Convolutional Neural Network-based Efficient Dense Point Cloud Generation using Unsigned Distance Fields

TL;DR

This paper introduces a lightweight CNN that efficiently generates dense 3D point clouds from sparse data by predicting unsigned distance fields, outperforming existing methods in speed, size, and quality.

Contribution

The authors propose a novel CNN architecture that learns unsigned distance fields for arbitrary shapes, enabling efficient and high-quality dense point cloud generation.

Findings

7.8x fewer model parameters

2.4x faster inference time

up to 24.8% better generation quality

Abstract

Dense point cloud generation from a sparse or incomplete point cloud is a crucial and challenging problem in 3D computer vision and computer graphics.

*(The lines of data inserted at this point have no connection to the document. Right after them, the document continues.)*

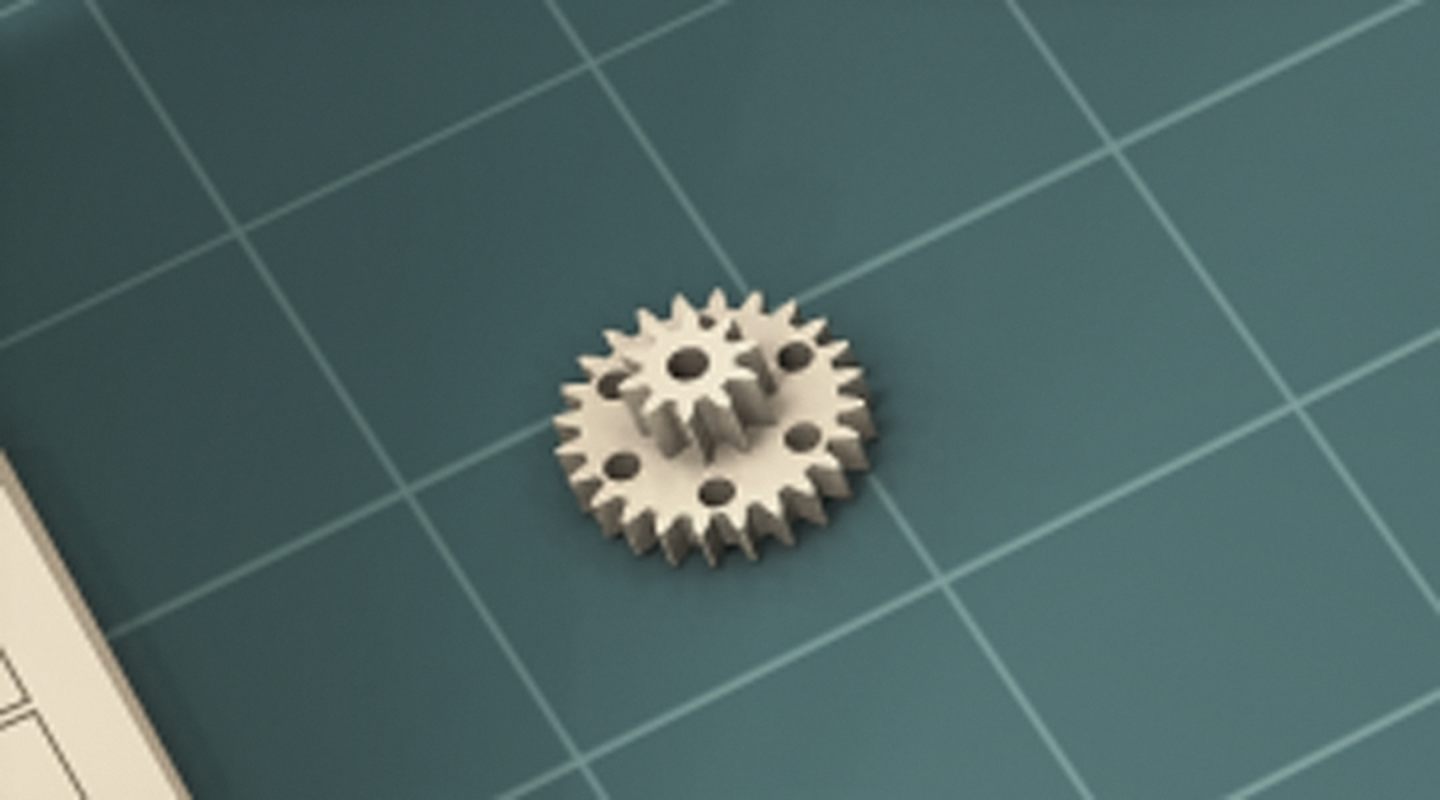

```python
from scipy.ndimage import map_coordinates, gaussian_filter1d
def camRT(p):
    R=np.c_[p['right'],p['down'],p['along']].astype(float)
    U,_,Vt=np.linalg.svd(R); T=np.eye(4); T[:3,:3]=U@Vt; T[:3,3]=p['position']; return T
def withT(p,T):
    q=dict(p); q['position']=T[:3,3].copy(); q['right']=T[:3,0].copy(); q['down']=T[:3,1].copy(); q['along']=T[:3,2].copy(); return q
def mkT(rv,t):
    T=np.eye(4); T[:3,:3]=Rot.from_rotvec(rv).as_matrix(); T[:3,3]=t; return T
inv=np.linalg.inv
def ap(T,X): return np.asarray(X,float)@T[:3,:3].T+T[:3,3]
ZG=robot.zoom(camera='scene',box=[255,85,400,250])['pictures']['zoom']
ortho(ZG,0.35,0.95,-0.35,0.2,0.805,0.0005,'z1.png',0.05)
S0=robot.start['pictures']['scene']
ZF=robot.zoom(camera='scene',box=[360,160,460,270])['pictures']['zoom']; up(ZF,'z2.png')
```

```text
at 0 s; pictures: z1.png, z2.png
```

So far, the existing methods are either computationally too expensive, suffer from limited resolution, or both. In addition, some methods are strictly limited to watertight surfaces -- another major obstacle for a number of applications. To address these issues, we propose a lightweight Convolutional Neural Network that learns and predicts the unsigned distance field for arbitrary 3D shapes for dense point cloud generation using the recently emerged concept of implicit function learning. Experiments demonstrate that the proposed architecture outperforms the state of the art by 7.8x less model parameters, 2.4x faster inference time and up to 24.8% improved generation quality compared to the state-of-the-art.